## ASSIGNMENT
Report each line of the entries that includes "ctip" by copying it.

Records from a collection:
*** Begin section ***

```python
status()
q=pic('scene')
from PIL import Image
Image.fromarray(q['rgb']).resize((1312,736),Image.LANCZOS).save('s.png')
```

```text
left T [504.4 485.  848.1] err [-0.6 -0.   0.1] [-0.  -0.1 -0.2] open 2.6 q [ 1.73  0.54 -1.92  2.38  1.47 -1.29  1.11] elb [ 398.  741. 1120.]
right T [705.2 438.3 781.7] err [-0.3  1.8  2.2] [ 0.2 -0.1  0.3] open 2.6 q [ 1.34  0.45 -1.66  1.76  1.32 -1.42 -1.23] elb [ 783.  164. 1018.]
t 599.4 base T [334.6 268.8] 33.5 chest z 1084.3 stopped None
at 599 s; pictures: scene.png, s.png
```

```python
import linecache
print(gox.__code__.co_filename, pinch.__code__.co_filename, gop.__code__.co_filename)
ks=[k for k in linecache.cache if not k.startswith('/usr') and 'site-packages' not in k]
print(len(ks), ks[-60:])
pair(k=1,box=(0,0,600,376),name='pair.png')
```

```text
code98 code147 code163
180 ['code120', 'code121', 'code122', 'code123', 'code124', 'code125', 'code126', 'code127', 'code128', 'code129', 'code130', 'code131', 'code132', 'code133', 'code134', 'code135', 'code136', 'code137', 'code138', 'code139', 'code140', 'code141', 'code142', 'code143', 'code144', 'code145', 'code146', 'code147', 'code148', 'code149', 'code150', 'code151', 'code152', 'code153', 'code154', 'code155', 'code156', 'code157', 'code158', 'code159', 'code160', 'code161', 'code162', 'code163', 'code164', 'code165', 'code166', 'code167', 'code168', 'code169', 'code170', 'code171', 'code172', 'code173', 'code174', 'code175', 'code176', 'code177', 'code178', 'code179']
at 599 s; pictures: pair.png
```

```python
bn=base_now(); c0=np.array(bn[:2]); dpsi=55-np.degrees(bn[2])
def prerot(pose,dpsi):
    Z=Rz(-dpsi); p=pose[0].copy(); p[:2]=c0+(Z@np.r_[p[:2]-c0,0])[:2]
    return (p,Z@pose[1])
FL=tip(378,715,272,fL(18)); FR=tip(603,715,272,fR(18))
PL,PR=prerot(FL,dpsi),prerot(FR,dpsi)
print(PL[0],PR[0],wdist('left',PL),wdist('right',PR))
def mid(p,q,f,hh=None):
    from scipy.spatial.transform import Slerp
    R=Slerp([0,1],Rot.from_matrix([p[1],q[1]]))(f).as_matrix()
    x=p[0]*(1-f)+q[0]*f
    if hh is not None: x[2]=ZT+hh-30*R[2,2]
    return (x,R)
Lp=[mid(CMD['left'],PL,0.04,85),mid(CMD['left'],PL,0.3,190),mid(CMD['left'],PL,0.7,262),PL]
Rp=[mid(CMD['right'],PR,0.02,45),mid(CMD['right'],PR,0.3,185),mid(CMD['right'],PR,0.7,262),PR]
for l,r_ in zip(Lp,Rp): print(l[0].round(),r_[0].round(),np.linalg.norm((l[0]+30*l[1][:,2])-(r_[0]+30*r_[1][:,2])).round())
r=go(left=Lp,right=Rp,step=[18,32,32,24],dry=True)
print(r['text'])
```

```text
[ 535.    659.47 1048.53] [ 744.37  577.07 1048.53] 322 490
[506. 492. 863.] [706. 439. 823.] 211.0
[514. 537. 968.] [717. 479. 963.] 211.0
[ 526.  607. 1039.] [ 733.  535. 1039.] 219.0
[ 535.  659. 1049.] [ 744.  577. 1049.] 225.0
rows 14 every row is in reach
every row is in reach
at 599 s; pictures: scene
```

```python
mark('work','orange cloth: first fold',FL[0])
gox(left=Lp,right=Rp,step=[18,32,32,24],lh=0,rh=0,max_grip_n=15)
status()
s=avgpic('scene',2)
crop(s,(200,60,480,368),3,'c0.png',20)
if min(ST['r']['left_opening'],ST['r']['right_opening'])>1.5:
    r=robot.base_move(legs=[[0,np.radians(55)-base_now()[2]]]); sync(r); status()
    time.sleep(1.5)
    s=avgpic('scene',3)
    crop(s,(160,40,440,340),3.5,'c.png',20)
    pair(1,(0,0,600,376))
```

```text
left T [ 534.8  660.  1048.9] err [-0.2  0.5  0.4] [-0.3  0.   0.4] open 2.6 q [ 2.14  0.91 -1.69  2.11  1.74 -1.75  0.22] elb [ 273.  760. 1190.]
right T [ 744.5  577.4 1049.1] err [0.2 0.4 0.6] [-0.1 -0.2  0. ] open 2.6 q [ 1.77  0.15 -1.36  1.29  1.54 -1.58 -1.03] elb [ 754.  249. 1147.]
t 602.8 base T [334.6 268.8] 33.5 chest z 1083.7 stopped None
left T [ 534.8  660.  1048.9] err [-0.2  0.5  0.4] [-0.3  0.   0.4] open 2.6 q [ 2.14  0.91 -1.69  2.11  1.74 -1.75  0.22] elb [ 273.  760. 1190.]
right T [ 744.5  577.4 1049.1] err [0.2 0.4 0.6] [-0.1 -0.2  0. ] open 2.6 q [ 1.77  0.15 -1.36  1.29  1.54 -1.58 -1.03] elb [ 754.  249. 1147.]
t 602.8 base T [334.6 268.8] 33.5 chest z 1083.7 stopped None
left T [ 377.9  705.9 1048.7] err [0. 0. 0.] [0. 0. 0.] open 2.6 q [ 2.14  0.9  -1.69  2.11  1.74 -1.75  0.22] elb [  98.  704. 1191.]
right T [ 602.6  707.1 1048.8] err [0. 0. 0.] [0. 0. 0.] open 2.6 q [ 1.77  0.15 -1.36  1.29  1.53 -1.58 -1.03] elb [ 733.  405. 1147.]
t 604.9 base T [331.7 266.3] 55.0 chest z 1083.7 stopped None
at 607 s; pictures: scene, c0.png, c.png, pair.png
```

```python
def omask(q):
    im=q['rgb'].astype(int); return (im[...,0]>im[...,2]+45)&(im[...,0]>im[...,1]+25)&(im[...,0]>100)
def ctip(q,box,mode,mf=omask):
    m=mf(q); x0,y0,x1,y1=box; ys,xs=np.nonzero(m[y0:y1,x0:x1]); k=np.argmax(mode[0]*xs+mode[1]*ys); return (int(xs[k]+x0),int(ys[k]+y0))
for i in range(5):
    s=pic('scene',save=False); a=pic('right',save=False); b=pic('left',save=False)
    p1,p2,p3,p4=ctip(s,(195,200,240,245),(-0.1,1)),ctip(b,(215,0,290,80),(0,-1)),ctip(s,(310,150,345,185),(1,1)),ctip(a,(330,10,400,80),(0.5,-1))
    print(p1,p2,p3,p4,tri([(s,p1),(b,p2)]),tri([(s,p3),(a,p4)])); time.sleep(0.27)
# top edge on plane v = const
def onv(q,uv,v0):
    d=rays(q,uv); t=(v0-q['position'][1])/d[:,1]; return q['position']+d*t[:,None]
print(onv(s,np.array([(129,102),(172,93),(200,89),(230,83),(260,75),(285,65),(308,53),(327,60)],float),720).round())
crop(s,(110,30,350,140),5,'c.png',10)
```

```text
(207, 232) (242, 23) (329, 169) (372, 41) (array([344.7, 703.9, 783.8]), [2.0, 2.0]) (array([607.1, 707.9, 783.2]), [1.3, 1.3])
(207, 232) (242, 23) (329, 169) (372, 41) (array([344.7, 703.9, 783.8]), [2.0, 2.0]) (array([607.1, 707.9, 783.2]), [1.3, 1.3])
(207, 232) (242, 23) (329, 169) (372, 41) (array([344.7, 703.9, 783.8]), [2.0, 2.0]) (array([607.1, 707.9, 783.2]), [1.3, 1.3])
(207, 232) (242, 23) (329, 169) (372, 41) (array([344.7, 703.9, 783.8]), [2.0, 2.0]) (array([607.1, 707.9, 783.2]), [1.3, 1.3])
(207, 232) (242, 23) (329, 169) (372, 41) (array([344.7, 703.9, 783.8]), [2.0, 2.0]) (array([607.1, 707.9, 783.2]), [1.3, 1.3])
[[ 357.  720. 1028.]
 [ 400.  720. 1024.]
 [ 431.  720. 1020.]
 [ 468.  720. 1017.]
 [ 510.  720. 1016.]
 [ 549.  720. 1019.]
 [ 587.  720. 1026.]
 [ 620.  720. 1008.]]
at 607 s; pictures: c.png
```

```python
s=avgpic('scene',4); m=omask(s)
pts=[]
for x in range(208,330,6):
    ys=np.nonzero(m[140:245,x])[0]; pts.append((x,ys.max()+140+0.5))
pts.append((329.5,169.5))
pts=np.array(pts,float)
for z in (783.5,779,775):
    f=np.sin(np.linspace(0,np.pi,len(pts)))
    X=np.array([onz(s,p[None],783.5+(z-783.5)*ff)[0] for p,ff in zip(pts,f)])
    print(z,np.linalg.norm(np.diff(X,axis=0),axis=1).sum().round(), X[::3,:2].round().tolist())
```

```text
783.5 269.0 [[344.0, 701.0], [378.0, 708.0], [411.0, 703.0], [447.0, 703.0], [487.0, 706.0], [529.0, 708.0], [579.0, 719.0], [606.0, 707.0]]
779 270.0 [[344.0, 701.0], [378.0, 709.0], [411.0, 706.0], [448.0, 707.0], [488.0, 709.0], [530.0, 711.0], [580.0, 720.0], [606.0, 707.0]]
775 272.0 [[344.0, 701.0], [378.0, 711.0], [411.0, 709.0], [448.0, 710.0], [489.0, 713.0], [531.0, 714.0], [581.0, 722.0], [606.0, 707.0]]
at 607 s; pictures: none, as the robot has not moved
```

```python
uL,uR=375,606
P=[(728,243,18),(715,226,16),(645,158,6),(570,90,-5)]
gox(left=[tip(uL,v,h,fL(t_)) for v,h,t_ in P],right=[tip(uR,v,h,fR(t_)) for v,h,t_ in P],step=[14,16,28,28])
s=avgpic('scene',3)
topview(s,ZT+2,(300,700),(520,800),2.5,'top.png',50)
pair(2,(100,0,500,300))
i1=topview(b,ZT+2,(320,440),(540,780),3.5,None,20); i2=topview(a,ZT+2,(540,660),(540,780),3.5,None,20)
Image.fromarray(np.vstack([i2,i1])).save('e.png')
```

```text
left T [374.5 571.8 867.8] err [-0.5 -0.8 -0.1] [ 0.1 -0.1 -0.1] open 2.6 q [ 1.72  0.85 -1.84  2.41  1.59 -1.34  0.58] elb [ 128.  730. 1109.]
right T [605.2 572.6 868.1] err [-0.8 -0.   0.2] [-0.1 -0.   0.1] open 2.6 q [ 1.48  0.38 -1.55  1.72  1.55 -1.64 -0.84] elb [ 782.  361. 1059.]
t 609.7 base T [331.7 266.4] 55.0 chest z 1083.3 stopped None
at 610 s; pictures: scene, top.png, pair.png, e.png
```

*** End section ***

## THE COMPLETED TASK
def ctip(q,box,mode,mf=omask):
    p1,p2,p3,p4=ctip(s,(195,200,240,245),(-0.1,1)),ctip(b,(215,0,290,80),(0,-1)),ctip(s,(310,150,345,185),(1,1)),ctip(a,(330,10,400,80),(0.5,-1))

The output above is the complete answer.